Вот что, братие, почел я за долг открыть пред вами, дабы всякий знал и ведал, что с святейшим таинством нельзя поступать, как с вещью безразличной. Нет, суд таковых не дремлет, не дремлет!..
Слова нерадостные! Но для кого нерадостные? Для тех, кои сами себя произвольно и безрассудно лишают радости, не имея ни малейшего на то извинения. Ибо какое извинение? Если бы для достойного причащения требовалось высоких добродетелей, особенных подвигов, то можно было бы сказать, что к сему способен не всякий.

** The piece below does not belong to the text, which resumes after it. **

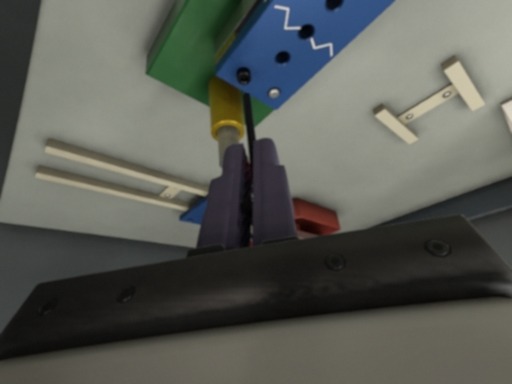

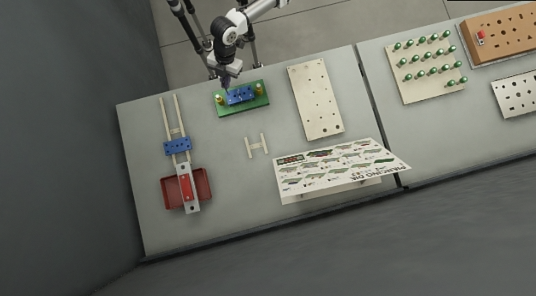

А от нас чего требуется? Веры — кто же не способен к ней? Смирения — может ли не иметь его грешник? Любви ко Спасителю — Его ли не возлюбить всем сердцем? Решимости жить отселе и действовать не по своим похотям, а по воле Божией — а от сего кто может отрицаться? Для чего иначе и приступать к чаше Завета, как не для сего самого?